Create Generic Security Schema

Organizing your data and objects into functional building blocks is essential for proper data management and security. We accomplish this through schemas, roles, and users.

The basic security model we are implementing has three (3) major prongs:

  1. Data should be organized according to its 'owner,' which corresponds to the 'business unit,' 'department,' or 'organizational vertical.'

    1. For instance, data owned by the Water group should be owned by a corresponding database user named 'water' and exist within the 'water' schema. A database connection string for a water dataset would appear as enowa-sgis-db.water.someFeatureClass.

  2. Role-based security should be applied to leverage rule-based security policies rather than individual/explicit grants.

    1. Role-based security should exist to generally organize users by their job & role.
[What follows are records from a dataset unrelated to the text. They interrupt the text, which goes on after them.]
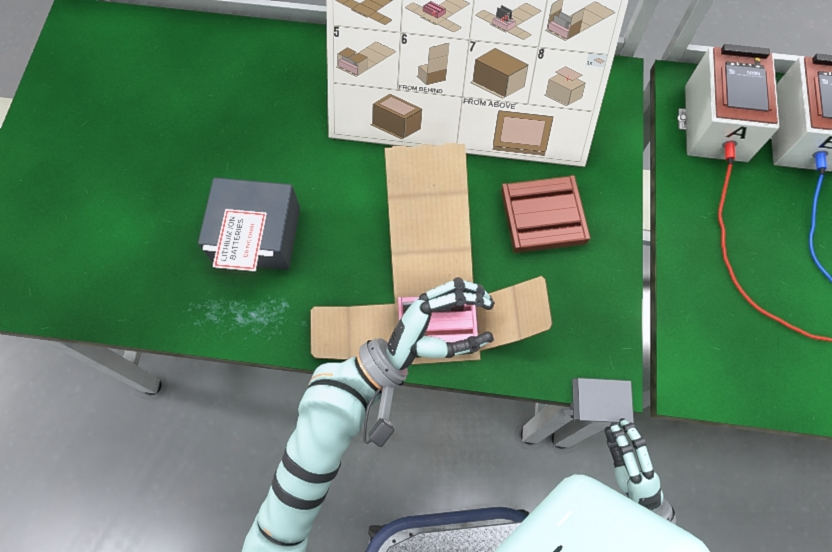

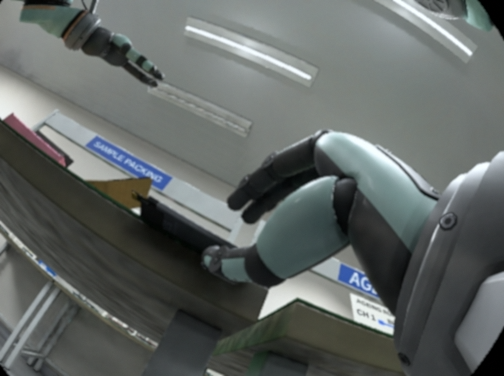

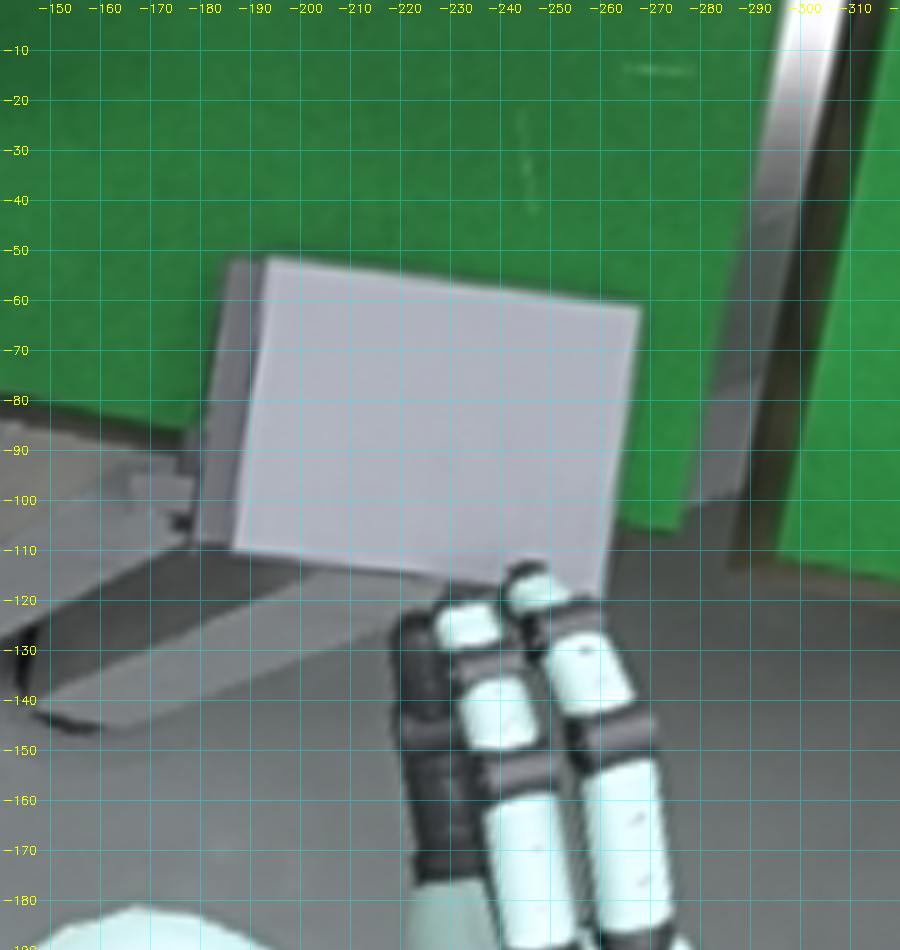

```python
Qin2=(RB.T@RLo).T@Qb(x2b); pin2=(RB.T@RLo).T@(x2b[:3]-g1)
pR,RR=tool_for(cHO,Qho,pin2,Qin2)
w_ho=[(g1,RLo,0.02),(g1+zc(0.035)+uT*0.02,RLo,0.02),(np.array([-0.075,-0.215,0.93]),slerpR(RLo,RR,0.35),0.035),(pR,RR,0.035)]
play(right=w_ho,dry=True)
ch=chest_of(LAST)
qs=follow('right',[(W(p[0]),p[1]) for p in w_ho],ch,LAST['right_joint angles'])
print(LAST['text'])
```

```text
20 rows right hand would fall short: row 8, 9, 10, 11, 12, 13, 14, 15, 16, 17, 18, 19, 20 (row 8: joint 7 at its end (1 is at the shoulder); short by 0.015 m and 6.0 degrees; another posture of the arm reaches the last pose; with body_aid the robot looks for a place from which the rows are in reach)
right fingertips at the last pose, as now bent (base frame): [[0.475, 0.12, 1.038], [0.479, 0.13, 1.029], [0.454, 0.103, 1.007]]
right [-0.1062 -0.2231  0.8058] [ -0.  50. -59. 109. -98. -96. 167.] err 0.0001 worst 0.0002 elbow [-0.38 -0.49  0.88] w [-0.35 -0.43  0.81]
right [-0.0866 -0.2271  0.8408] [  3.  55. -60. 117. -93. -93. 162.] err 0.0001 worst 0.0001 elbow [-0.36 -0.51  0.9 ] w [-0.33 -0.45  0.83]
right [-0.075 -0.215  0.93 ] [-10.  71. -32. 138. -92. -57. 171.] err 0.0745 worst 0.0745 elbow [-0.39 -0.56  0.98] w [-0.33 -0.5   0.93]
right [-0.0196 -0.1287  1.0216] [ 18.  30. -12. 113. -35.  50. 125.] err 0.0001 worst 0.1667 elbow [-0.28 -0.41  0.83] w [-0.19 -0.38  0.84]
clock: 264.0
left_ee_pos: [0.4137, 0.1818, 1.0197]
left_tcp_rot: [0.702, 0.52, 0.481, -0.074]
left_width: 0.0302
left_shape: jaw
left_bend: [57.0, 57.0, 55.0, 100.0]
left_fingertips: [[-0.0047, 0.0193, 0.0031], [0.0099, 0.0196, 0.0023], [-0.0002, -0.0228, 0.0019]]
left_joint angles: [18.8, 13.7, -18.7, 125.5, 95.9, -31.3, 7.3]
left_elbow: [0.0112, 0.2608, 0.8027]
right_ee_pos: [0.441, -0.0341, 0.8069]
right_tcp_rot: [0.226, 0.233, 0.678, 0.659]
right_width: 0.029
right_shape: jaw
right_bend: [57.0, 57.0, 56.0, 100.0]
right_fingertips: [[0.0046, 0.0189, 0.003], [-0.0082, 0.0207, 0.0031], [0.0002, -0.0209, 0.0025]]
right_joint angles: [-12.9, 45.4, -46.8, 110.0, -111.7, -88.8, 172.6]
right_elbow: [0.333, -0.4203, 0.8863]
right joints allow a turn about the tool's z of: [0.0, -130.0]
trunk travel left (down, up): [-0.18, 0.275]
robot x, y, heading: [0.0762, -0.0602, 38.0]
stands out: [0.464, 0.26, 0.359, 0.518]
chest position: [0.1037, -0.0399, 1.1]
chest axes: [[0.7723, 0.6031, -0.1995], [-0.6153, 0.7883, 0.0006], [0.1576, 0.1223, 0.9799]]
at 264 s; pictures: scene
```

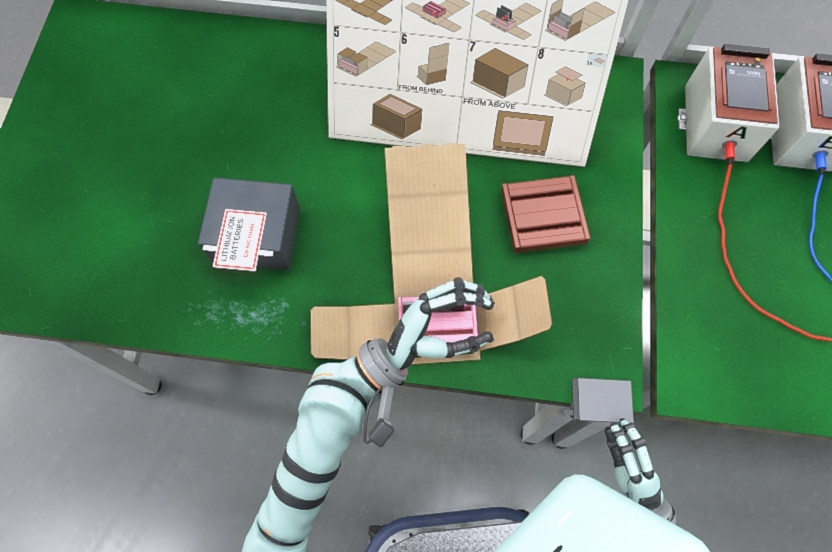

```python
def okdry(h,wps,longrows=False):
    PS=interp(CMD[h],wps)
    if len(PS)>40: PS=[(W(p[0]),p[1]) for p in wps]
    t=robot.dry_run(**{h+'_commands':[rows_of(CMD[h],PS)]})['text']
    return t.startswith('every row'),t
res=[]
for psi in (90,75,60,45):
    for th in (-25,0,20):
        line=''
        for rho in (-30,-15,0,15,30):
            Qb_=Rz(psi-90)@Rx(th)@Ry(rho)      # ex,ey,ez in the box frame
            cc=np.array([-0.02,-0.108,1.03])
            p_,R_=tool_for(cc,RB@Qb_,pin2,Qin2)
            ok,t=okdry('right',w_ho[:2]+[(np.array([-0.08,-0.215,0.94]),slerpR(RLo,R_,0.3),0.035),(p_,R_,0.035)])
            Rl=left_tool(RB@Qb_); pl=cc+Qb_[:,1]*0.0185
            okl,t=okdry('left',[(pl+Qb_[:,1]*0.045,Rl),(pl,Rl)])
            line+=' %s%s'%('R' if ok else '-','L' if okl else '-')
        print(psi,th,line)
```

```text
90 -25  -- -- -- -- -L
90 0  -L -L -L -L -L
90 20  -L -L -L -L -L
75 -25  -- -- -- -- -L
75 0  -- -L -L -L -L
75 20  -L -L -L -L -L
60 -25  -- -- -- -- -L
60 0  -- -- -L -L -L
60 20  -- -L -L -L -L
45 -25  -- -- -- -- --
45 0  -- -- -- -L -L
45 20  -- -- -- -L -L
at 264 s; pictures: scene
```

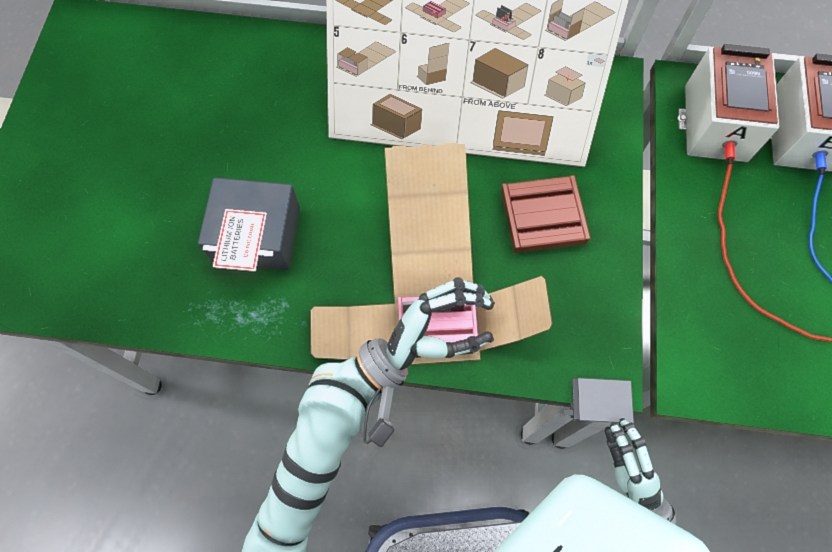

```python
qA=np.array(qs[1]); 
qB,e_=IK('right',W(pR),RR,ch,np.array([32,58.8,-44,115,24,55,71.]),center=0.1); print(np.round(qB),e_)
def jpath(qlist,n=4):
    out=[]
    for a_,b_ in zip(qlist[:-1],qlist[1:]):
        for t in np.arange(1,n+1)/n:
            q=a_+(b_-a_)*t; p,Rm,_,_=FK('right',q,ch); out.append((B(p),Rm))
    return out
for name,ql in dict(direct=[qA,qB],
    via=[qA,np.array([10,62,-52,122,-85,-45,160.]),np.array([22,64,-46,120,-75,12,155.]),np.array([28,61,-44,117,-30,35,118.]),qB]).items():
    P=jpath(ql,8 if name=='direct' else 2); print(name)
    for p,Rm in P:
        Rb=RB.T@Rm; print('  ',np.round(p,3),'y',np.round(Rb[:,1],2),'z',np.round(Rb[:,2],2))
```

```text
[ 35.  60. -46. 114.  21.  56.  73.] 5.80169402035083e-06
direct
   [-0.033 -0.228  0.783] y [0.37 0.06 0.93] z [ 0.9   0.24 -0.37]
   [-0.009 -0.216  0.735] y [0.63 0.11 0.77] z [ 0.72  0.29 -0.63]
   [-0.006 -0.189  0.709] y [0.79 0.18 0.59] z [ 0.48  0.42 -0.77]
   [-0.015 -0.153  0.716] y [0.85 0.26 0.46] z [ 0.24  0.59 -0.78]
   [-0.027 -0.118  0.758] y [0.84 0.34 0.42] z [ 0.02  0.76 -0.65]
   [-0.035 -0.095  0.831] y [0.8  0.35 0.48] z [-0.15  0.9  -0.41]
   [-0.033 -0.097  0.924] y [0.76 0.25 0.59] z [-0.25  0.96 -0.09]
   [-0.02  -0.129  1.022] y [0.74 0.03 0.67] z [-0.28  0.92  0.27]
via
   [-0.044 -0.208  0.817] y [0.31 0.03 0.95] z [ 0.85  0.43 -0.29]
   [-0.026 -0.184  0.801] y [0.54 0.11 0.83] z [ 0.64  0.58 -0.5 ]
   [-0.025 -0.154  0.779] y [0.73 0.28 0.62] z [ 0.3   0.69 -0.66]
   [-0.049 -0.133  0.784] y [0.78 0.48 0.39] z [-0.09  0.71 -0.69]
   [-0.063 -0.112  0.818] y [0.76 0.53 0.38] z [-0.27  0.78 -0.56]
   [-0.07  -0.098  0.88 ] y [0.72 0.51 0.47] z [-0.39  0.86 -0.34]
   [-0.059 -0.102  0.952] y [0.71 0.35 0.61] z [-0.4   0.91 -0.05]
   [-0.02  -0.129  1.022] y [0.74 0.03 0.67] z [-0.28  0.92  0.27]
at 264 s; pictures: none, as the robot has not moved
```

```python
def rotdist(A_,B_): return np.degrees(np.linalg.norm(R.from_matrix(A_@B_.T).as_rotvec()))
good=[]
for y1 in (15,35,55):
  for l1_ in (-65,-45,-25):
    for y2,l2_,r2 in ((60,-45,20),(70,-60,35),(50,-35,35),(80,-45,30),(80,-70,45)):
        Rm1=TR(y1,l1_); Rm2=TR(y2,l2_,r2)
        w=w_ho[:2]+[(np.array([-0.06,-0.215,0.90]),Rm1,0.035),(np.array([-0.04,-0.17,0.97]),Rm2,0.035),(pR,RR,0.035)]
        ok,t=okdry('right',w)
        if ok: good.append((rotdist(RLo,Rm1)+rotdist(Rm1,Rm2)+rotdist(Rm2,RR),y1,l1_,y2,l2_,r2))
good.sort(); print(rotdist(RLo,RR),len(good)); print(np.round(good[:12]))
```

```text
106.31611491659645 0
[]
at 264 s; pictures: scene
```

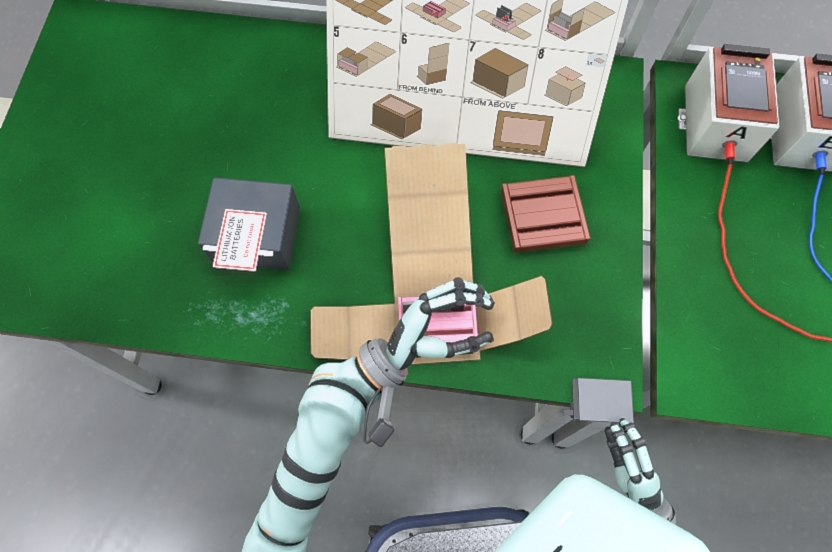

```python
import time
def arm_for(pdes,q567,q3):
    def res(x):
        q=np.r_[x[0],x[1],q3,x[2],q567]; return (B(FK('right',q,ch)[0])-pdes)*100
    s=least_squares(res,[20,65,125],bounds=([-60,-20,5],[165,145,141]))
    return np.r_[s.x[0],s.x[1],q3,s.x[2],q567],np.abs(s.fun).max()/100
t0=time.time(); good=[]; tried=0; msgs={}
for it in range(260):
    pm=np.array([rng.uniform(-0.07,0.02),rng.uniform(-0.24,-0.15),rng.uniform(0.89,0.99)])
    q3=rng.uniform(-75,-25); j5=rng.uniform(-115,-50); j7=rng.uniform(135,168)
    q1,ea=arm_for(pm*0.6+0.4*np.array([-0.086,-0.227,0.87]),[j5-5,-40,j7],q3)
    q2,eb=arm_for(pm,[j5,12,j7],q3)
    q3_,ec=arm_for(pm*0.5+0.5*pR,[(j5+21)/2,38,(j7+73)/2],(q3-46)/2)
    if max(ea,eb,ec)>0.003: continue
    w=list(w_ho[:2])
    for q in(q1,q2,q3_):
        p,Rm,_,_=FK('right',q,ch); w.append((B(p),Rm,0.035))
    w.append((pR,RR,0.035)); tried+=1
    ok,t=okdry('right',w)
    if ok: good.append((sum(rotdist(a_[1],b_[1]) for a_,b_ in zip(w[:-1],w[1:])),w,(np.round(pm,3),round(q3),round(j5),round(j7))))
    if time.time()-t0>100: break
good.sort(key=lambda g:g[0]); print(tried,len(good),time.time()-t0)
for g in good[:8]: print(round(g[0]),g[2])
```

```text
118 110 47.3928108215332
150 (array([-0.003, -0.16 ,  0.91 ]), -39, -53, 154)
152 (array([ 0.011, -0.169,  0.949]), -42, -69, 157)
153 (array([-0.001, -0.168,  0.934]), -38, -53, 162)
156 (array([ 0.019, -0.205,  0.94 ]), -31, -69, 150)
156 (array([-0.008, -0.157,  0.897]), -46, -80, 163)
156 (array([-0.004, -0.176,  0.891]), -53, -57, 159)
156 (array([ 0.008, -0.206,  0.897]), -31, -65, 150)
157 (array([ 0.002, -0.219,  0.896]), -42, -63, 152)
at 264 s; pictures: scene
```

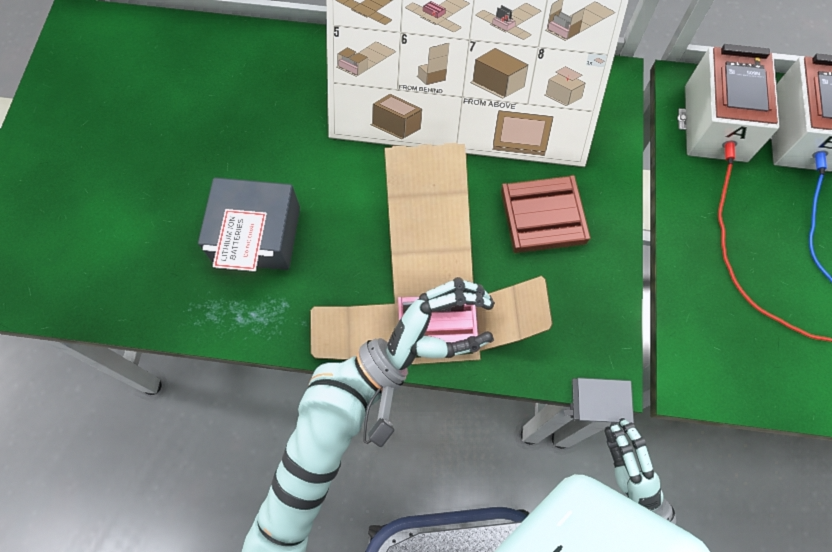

For instance, if the transmission group (tso) hires a GIS analyst, that analyst should have permissions applied for them based on the predefined permissions that the GIS analyst is 'supposed to' have.

  3. Administrative, advanced, and functional activities should be isolated to the fullest extent possible and require users to change accounts to conduct different types of activities.

    1. As an example, consider the 'water' user referenced earlier. This user can read, query, create, delete and update objects, while 'typical' users can only read, query and, possibly, update objects. When creating new objects, the schema owner account should be used; however, when making edits to records or conducting regular business operations, users should use their individual accounts.

In addition, it is important to note that the GIS is only approved for Confidential and Public data. Data categorized as Secret/Top Secret and classified should not be present in the geodatabase as this would consistute a violation of the KSA regulations related to cloud providers. NourNet, our current cloud provider, was downgraded to class 'B' in March 2023, which introduced this limitation.

The basic security model is defined below:

  • Data Owners/Schemas:

    • water

    • enowa

    • neom

    • dso

    • tso

    • hydrogen

    • demo

    • staging

    • geoadmin

    • sde

      • Note: this account owns the geodatabase system tables and should not own data

  • Database Roles:

    • Viewer

      • Permissions: Connect, View Definition, View Database State, Select, Query (CVVdsSQ)

    • Editor

      • Permissions: CVVdsSQ, Update/Insert, Execute (CVVdsSQUE)

    • Writer (Schema Owners)

      • Permissions: CVVdsSQUE, Create Table, Create Procedure, Create View, Control, Delete

    • Domain Editors (CVVdsSQUE filtered by schema)

      • waterEditor

      • neomEditor

      • enowaEditor

      • dsoEditor

      • tsoEditor

      • hydrogrenEditor

      • demoEditor

      • GeoAdmin

As aforementioned, the 'sde' account is the geodatabase administrator account and is responsible for managing versions, the states, system tables, and general administrative tasks. It should not be used to own or edit data.